Topological defects in K3 sigma models

Stefano Giaccari from Padova will give a (remote) talk based on his recent paper "Topological defects in K3 sigma models" (arXiV: 2402.08719, with R. Angius and R. Volpato).

"In the context of physics, given a K3 surface, a supersymmetric non-linear K3 sigma model is the internal superconformal field theory (SCFT) in a six dimensional compactification of type IIA superstring on R^{1,5} X K3. Studying these models, Eguchi, Ooguri and Tachikawa in [arXiv:1004.0956 [hep-th]] found Mathieu moonshine phenomena for the elliptic genera of K3 surfaces. In [arXiv:1106.4315 [hep-th]], Gaberdiel, Hohenegger and Volpato studied symmetries of K3 sigma models, by comparing the isometry group of the Mukai lattice (which is physically interpreted as the D-brane charge lattice) with the Conway group Co_0, the group of automorphisms of the Leech lattice. Recently, symmetries have been reinterpreted in terms of topological operators supported on codimension 1 submanifolds with group-like and invertible fusion rules. This has naturally led to the notion of generalized symmetries as categories of topological defects supported on arbitrary codimension submanifolds with possibly non-invertible fusion rules.
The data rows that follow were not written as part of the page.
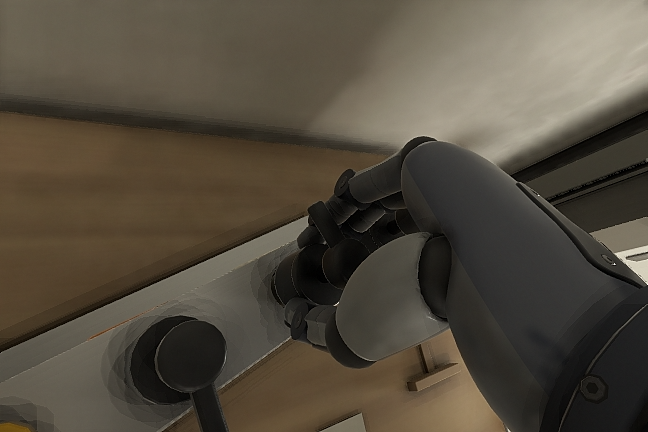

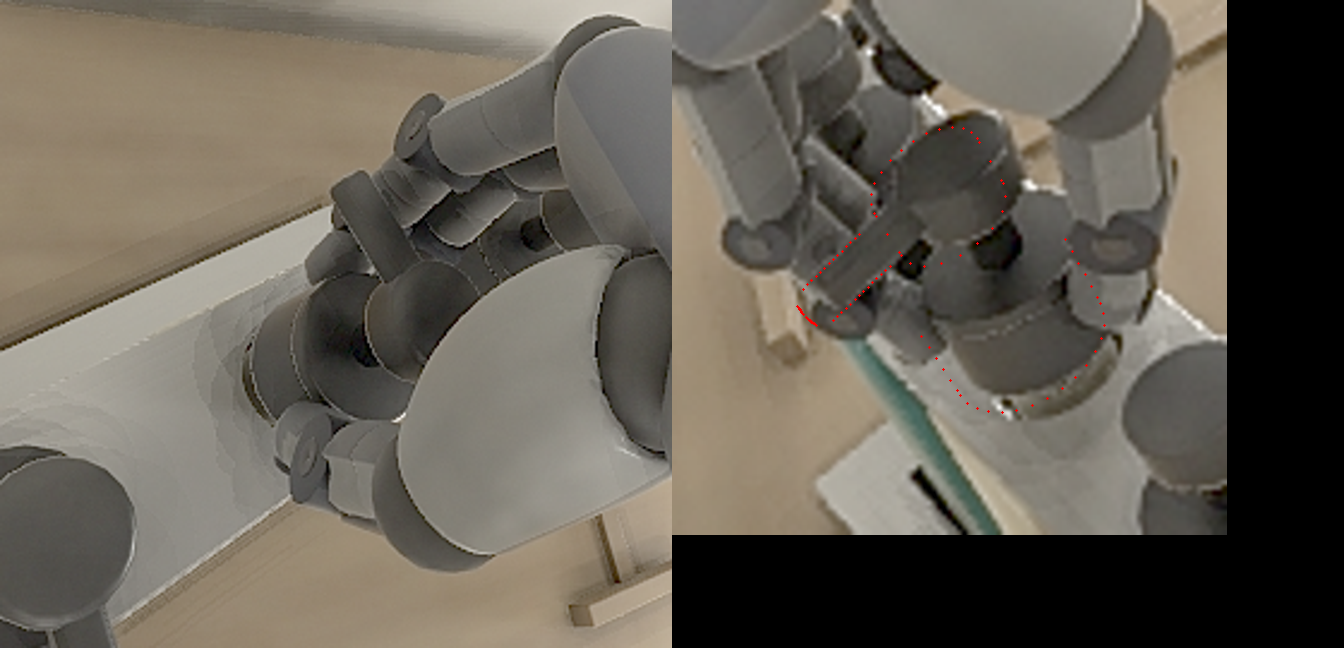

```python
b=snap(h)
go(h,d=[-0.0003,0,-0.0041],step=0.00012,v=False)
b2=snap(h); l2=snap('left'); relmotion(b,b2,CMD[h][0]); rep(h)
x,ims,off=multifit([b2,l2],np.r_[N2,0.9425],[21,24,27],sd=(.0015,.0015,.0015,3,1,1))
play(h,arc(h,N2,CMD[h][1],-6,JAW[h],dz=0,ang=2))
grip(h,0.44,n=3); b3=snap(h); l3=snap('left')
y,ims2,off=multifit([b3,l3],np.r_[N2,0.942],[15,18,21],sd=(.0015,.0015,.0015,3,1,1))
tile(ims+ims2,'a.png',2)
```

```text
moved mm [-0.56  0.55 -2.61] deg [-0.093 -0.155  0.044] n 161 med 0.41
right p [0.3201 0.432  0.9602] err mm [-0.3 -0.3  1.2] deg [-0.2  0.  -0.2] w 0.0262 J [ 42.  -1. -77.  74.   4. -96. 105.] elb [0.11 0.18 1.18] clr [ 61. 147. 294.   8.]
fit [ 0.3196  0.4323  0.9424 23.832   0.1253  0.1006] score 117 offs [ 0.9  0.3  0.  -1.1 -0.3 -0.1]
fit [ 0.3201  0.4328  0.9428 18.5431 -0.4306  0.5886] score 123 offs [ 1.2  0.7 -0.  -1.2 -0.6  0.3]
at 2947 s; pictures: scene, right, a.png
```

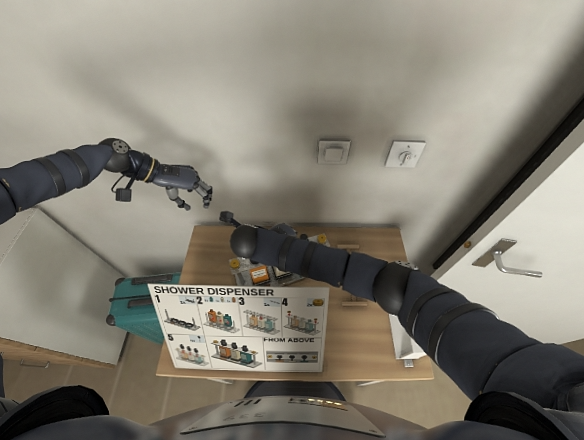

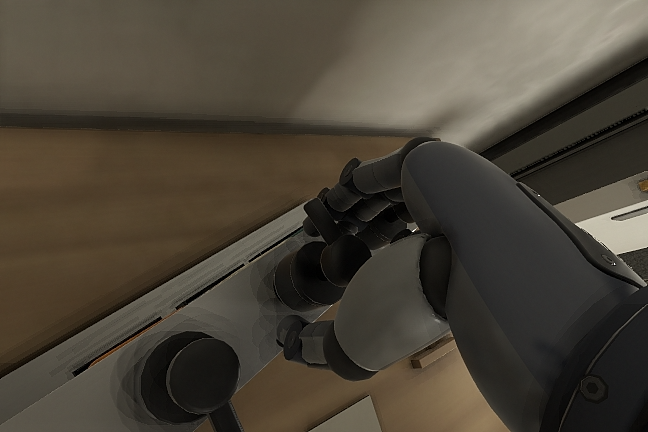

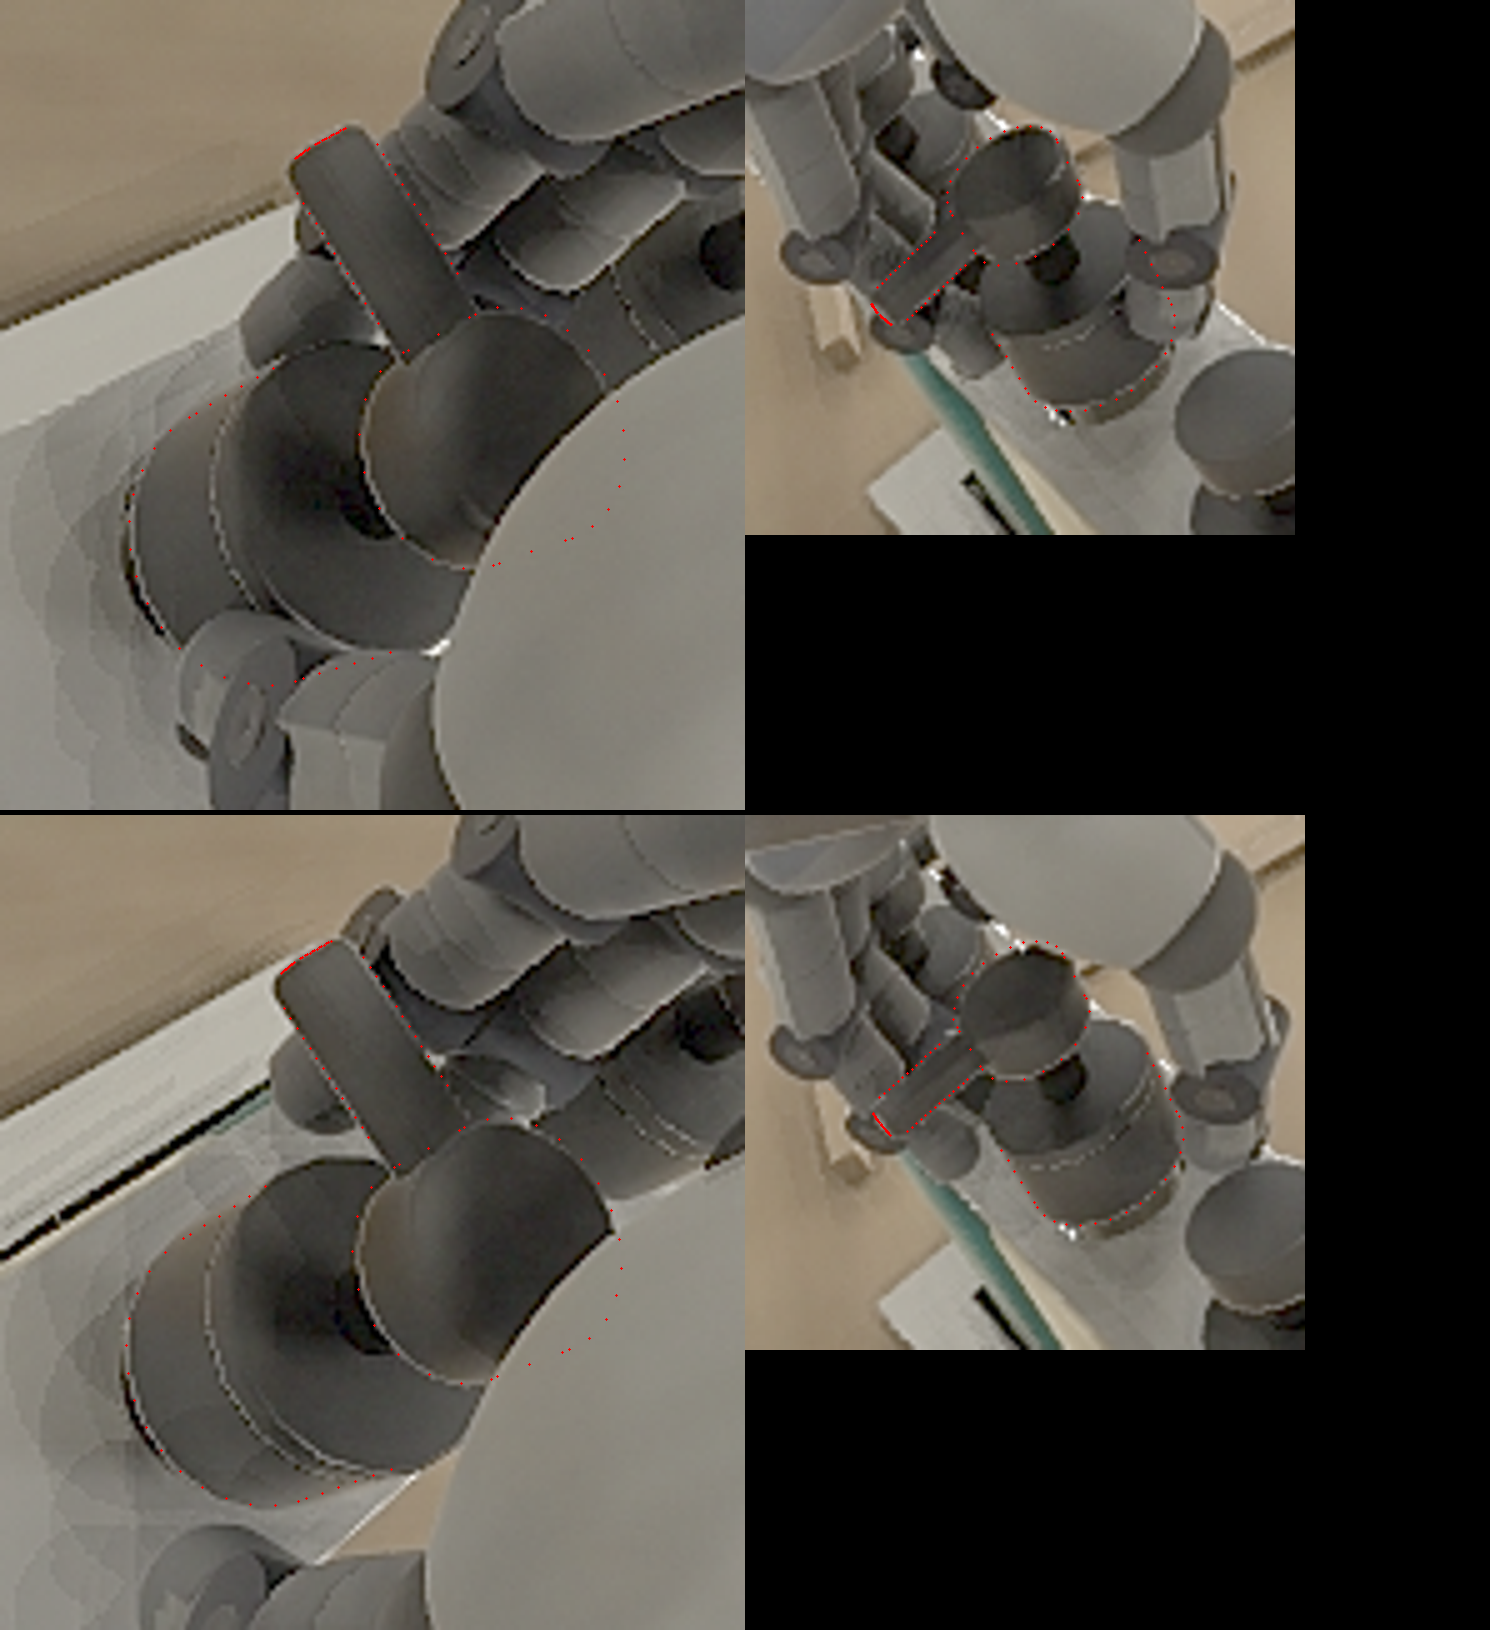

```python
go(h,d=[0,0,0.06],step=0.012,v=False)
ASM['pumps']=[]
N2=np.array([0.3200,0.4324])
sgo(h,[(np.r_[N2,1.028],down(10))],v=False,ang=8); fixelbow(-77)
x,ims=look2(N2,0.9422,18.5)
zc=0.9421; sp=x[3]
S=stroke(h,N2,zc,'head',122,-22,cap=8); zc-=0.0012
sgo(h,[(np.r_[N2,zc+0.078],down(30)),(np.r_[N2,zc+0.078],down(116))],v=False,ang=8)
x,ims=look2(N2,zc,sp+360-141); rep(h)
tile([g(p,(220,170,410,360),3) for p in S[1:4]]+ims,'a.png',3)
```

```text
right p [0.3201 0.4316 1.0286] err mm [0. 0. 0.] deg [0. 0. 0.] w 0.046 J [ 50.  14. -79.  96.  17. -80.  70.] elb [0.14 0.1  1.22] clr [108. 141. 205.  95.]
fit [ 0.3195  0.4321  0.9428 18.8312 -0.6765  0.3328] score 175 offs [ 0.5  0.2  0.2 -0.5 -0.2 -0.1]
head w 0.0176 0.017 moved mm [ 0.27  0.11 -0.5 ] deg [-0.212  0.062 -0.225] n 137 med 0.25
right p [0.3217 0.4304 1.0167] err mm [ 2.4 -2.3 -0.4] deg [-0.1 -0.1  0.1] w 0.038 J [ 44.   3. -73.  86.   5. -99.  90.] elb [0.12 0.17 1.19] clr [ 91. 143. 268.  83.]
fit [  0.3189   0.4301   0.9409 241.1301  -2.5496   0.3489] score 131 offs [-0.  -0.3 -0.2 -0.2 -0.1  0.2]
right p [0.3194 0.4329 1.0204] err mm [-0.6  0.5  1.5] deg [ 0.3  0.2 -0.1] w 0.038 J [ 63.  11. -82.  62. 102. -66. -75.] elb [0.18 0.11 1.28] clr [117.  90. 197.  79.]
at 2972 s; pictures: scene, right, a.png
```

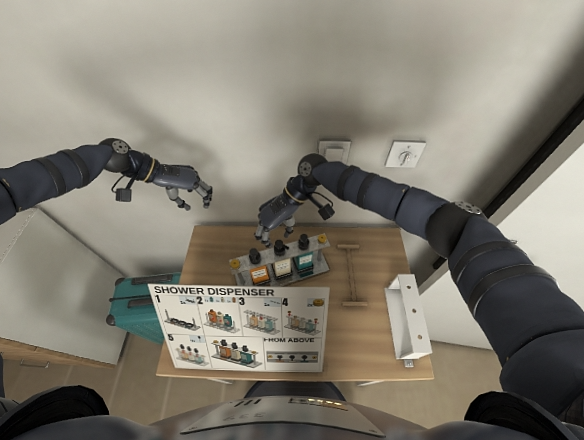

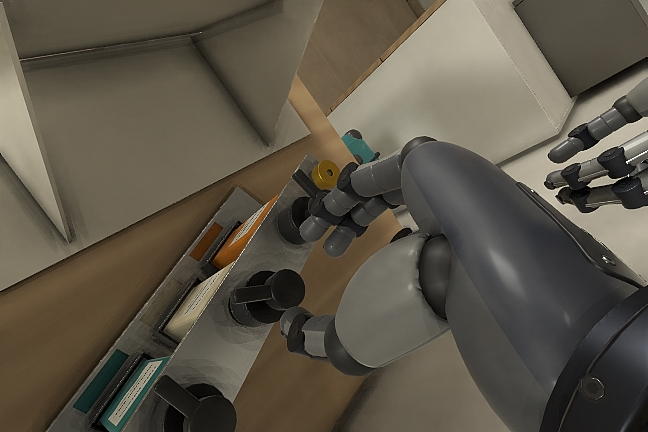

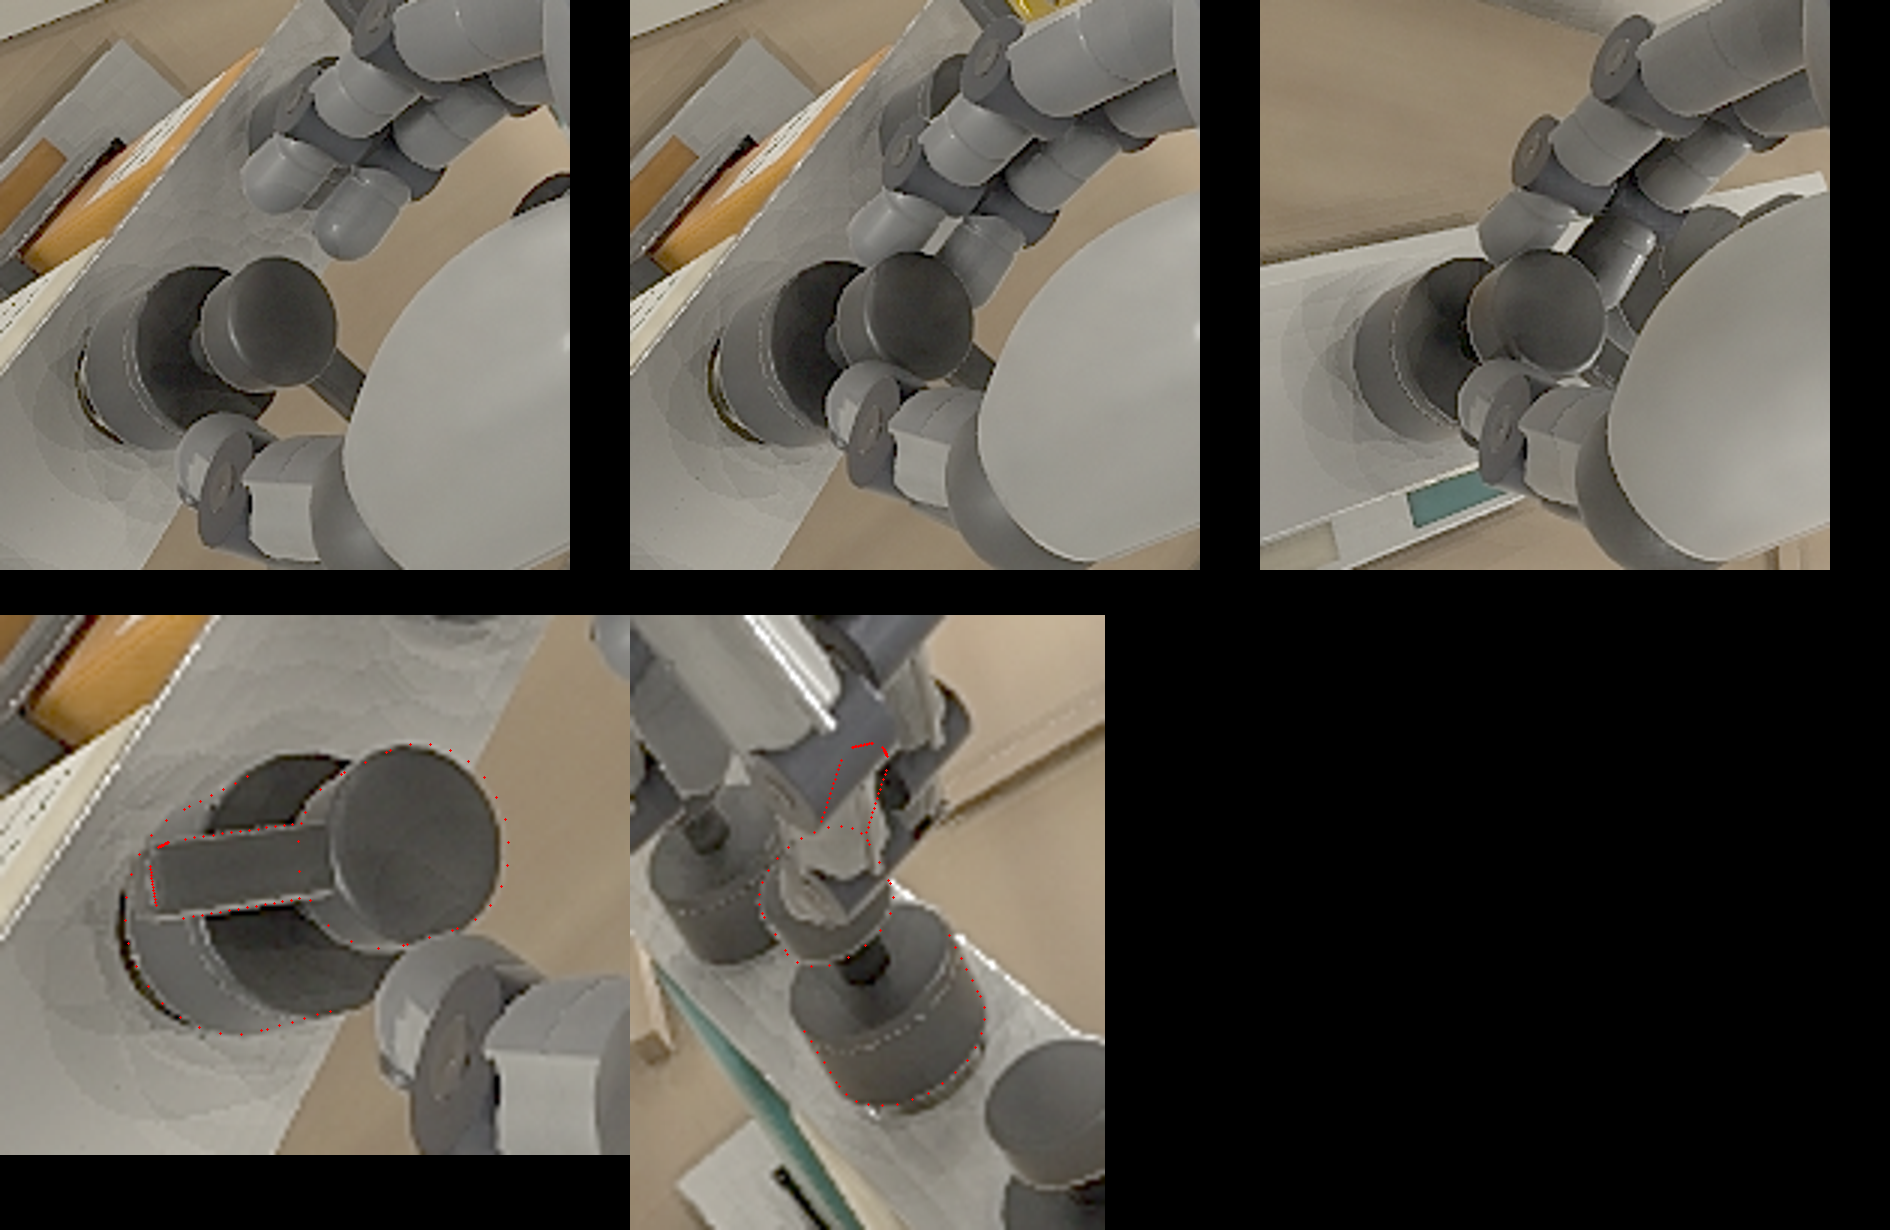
In [arXiv:2402.08719 [hep-th]] we apply the same strategy as in  [arXiv:1106.4315 [hep-th]] to derive a number of general results for the category of the topological defect lines preserving N=(4,4) superconformal algebra and spectral flow, studying their fusion with boundary states. We argue that while for certain K3 models infinitely many simple defects, and even a continuum, can occur, at generic points in the moduli space the category is actually trivial, i.e. it is generated by the identity defect. Furthermore, we show that if a K3 model is at the attractor point for some BPS configuration of D-branes, then all topological defects have integral quantum dimension. We also conjecture that a continuum of topological defects arises if and only if the K3 model is a (possibly generalized) orbifold of a torus model. These general results are confirmed by the analysis of a couple of significant examples."